Festín en Róterdam que prolonga la crisis del Twente
Foto: feyenoord.nl

Con mucha autoridad y solvencia el Feyenoord ha logrado una imponente goleada sobre un alicaído Twente en uno de los partidos que más expectativas generaba de cara la jornada 13 del campeonato tulipán.

Mucho se había especulado en la antesala al compromiso, que reunía a dos equipos de peso en la actualidad holandesa, pero con arranques completamente distintos de temporada.

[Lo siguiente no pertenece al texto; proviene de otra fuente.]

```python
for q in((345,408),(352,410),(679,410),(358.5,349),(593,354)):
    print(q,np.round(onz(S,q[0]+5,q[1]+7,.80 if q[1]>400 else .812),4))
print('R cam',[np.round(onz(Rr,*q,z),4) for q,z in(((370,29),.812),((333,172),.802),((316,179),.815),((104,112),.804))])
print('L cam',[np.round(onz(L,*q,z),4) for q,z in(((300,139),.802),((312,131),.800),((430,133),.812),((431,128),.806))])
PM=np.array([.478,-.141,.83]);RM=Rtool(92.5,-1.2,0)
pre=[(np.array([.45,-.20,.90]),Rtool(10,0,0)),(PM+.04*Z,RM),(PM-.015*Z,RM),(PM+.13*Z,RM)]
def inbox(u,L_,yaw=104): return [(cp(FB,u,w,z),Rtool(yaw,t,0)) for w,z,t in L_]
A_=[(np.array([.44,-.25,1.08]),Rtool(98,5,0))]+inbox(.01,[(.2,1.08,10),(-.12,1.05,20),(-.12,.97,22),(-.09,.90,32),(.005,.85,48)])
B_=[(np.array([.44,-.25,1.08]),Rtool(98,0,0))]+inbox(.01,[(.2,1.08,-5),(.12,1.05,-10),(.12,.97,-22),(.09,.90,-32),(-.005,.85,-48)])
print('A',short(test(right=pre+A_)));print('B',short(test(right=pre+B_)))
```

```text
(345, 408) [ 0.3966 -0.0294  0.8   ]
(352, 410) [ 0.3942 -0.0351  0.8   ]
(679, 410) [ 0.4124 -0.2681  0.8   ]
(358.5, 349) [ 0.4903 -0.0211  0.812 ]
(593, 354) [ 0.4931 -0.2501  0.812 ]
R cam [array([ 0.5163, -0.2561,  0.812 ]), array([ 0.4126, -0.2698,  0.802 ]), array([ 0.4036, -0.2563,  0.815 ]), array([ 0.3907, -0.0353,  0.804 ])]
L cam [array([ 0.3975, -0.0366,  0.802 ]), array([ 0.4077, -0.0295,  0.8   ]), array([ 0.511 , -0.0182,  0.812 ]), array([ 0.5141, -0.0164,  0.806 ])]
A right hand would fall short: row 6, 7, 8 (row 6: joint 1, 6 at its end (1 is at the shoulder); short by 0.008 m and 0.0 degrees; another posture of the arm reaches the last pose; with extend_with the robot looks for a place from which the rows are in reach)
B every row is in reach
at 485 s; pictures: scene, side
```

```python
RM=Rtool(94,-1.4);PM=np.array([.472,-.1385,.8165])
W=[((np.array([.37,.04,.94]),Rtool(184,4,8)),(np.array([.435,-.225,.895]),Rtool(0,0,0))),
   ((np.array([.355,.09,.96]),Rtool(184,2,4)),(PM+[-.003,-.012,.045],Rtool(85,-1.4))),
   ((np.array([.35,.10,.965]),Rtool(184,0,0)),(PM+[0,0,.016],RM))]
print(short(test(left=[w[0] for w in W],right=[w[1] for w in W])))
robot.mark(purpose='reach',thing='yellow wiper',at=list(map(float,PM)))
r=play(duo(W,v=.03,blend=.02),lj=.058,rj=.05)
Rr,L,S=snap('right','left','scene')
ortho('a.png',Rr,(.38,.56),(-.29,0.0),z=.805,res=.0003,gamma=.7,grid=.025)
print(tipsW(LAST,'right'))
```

Era el escenario ideal para ambos equipos: el local debía aprovechar el traspié del PSV en su visita a Tilburgo para acercarse al líder de la competencia, mientras que el otro encontraba un majestuoso escenario para dar un golpe sobre la mesa y demostrar una mejoría. Sólo uno de los dos podría hacer realidad su objetivo.

Gustafson al cuadrado

Desde los primeros instantes del compromiso las múltiples bajas y la fragilidad del conjunto de Enschede empezarían a hacerse notar en la circulación del balón y en el ritmo del juego, el cual estaba siendo controlado a placer por el equipo local. Con un mediocampo muy proyectado hacia el frente, el Feyenoord empujaba al visitante hasta el último tercio de la cancha, en un asedio ofensivo que no tardaría mucho en tener sus resultados.

Apenas siete minutos habían transcurrido en el marcador cuando cayó el primer tanto del compromiso. Karim El Ahmadi iniciaba la jugada cuando llegaba hasta el borde del área con el balón en su dominio, pasándosela a Eljero Elia en la banda izquierda, quien devolvía el esférico hacia el medio de primera intención con un pase raso, el cual remataría Simon Gustafson con la pierna derecha y colocaría el balón en una posición donde el joven guardameta visitante no llegaría.

El tempranero gol fue como un balde de agua fría para los Tukkers, que en ningún momento encontraron la fórmula para estabilizar sus líneas y hacer frente a la desventaja. Transcurrieron los minutos de superioridad local hasta que finalmente pudieron obtener el segundo tanto del partido. Tras un pase en profundidad de Marko Vejinovic, Michiel Kramer remataba sin mucha fuerza a la portería en un disparo sacado por el portero visitante, pero en el rebote aparecía nuevamente Gustafson, que con sólo empujar el esférico aumentaba la ventaja con 26 minutos en el reloj.

La primera mitad finalizaba y las sensación de inconformidad se hacía presente en el público local, que a pesar de la alegría sabía que su equipo podía haber conseguido alguna anotación más antes de que Liesveld decretara el descanso. Se vaticinaba una larga tarde para el Twente.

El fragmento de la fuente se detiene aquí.